Figure 5 IP address lease renewal process

 

Release of an IP address

If a DHCP client does not need its IP address any longer, it sends a DHCPRELEASE message to the DHCP server. However, the DHCP server will retain the configuration information for the client so the client can reuse this information when it requests an IP address again.

Acquisition of additional configuration information

To obtain more configuration information than an IP address from the DHCP server, the DHCP client sends a DHCPINFORM message with Option 55. In this option, the client specifies the requested configuration parameters.

Upon receipt of the DHCPINFORM message, the DHCP server returns a DHCPACK message to assign the requested network parameters to the client.

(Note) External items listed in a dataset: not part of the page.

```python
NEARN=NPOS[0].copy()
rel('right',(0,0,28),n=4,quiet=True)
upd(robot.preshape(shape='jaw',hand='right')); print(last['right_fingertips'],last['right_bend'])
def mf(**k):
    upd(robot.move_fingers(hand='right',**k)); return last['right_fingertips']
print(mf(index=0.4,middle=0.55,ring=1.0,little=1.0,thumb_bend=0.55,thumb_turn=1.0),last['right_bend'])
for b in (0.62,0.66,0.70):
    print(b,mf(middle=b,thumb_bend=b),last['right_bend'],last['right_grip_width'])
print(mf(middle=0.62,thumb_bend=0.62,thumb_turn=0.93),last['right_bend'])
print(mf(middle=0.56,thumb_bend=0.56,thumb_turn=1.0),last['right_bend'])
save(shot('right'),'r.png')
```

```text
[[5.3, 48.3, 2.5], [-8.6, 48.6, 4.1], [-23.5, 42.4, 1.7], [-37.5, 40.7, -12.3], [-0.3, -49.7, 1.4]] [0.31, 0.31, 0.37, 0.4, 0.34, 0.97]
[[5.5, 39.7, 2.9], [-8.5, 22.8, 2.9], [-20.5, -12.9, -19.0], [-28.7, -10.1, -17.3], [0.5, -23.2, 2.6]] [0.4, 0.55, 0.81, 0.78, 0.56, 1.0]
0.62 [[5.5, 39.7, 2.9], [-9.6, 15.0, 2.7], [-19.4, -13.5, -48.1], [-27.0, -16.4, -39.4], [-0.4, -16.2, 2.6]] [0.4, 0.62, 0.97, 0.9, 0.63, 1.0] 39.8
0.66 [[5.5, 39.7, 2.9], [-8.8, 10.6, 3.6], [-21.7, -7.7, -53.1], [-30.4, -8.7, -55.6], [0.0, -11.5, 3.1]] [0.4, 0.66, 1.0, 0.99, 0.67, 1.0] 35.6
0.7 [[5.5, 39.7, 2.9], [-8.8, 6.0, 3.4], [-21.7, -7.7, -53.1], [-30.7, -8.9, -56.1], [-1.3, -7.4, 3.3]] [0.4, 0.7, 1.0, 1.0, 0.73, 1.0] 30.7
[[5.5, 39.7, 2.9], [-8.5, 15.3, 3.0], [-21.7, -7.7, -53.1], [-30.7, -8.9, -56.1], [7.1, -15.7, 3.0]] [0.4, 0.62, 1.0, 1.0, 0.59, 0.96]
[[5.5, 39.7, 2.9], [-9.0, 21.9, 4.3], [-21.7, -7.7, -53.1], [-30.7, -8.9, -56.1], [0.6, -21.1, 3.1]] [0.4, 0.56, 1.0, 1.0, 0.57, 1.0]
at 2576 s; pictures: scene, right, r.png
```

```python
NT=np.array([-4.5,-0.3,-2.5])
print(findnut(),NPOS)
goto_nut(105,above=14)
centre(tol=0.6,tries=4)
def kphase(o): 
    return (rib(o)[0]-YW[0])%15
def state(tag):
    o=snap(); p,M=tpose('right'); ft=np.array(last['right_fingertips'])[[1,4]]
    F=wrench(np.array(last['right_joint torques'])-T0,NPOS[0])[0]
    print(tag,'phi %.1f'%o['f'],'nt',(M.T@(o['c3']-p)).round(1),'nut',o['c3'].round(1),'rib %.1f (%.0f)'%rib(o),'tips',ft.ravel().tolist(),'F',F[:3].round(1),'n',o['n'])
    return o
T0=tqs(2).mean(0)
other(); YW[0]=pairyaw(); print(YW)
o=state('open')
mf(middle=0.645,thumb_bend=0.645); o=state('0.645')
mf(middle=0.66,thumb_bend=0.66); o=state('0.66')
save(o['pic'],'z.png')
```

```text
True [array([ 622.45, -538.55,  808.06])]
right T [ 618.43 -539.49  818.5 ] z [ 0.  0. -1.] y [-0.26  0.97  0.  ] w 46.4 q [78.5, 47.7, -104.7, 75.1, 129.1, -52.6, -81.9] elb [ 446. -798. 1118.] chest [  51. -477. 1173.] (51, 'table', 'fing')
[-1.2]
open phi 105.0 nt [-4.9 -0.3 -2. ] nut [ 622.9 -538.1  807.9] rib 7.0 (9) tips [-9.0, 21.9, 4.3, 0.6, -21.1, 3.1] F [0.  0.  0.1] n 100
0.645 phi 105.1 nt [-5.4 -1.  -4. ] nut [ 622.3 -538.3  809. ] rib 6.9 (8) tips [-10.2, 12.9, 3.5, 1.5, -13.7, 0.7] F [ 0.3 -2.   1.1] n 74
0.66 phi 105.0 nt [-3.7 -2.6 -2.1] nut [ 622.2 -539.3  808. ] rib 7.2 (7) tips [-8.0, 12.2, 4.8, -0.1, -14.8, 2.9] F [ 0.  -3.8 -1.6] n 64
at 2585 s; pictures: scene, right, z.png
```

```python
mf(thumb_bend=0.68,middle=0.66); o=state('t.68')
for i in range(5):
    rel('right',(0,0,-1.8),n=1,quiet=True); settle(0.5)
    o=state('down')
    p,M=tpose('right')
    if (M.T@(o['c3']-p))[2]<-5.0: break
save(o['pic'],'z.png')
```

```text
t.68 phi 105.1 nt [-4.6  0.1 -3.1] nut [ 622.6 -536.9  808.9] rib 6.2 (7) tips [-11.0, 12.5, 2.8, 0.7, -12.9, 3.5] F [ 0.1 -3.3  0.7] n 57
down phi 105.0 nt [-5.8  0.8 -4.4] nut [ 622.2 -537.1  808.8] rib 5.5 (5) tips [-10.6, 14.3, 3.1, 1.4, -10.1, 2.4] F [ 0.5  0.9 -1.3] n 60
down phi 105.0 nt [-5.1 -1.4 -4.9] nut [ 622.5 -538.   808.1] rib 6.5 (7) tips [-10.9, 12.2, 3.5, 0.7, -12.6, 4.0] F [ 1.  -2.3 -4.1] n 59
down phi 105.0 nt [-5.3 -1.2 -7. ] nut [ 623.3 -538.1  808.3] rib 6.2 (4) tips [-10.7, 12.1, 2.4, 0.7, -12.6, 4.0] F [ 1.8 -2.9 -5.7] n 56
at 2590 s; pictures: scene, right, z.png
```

Dynamic subnet allocation on a CUPS network

A control plane and user plane separation (CUPS) network decouples the control plane (CP) from the data plane, or user plane (UP). On a CUPS network, the CP provides control services such as user identification, and address allocation and management. The UP provides forwarding services.

A CP uses a control channel (for example, an OpenFlow connection) to issue table entries to a UP and uses a protocol channel (a VXLAN tunnel) to exchange protocol packets with the UP.

On a CUPS network, a CP acts as a DHCP server to allocate subnets from the primary network segment in an address pool to UPs.

As shown in Figure 6, the CP device connects to UP devices through VXLAN tunnels and acts as the DHCP server. The CP subnets the primary network segment depending on the configured subnet mask length.

When a UP receives a DHCPDISCOVER message from a client, the UP forwards the message to the CP. Then, the CP performs the following operations:

1.     Examines whether a subnet has been assigned to the UP and whether the subnet has an assignable IP address for the client.

¡     If a subnet has been assigned and that subnet has assignable IP addresses, the CP selects an IP address from the subnet for the client.

¡     If no subnet has been assigned to the UP or no assignable addresses are available, the CP goes to the next step.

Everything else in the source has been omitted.